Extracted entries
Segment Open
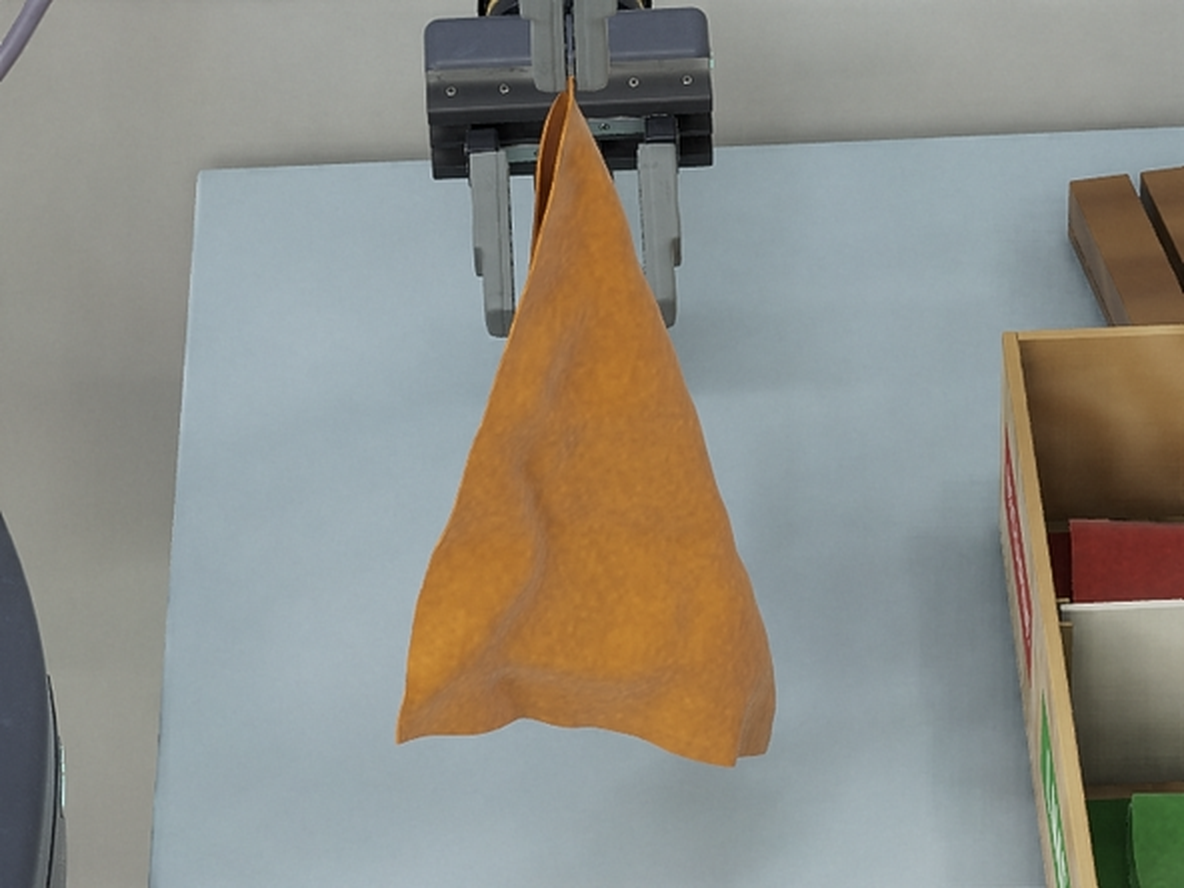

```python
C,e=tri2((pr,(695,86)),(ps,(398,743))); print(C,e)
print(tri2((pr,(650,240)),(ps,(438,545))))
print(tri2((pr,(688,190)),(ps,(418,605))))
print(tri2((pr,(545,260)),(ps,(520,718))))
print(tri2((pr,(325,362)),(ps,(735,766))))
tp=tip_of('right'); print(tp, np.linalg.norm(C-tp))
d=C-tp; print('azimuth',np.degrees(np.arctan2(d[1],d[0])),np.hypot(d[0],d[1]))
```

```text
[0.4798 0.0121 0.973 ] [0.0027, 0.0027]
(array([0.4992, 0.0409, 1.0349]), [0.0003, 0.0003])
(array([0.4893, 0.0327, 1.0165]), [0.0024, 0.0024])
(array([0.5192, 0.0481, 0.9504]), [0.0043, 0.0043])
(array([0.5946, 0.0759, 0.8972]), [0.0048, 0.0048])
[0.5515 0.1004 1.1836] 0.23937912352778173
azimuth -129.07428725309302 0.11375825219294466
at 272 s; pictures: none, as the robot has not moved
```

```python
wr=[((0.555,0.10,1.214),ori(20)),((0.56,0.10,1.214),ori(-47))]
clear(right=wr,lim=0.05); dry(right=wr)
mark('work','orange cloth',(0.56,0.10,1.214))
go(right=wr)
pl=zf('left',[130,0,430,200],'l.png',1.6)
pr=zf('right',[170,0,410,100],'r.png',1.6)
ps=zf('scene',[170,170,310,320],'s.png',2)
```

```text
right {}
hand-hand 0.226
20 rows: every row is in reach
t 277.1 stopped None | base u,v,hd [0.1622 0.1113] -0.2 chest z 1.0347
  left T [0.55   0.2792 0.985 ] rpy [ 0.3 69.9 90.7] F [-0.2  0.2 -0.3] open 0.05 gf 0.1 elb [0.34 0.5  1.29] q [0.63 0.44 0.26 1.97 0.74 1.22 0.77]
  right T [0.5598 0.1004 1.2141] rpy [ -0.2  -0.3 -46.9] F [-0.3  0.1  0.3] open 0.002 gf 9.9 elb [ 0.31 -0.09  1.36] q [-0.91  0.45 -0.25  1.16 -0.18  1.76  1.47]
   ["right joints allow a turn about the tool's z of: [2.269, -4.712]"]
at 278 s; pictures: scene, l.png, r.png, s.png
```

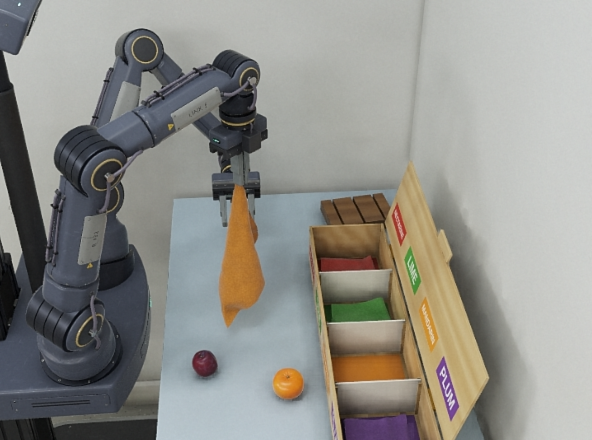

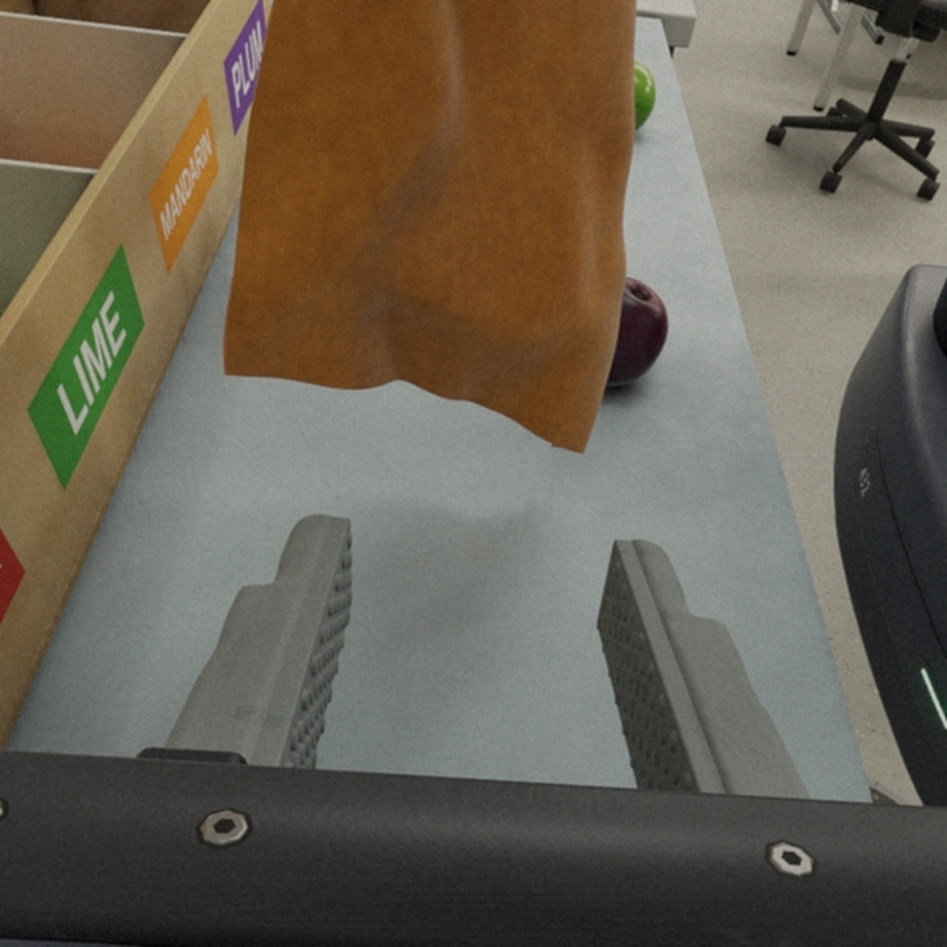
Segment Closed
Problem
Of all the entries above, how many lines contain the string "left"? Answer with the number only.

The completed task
2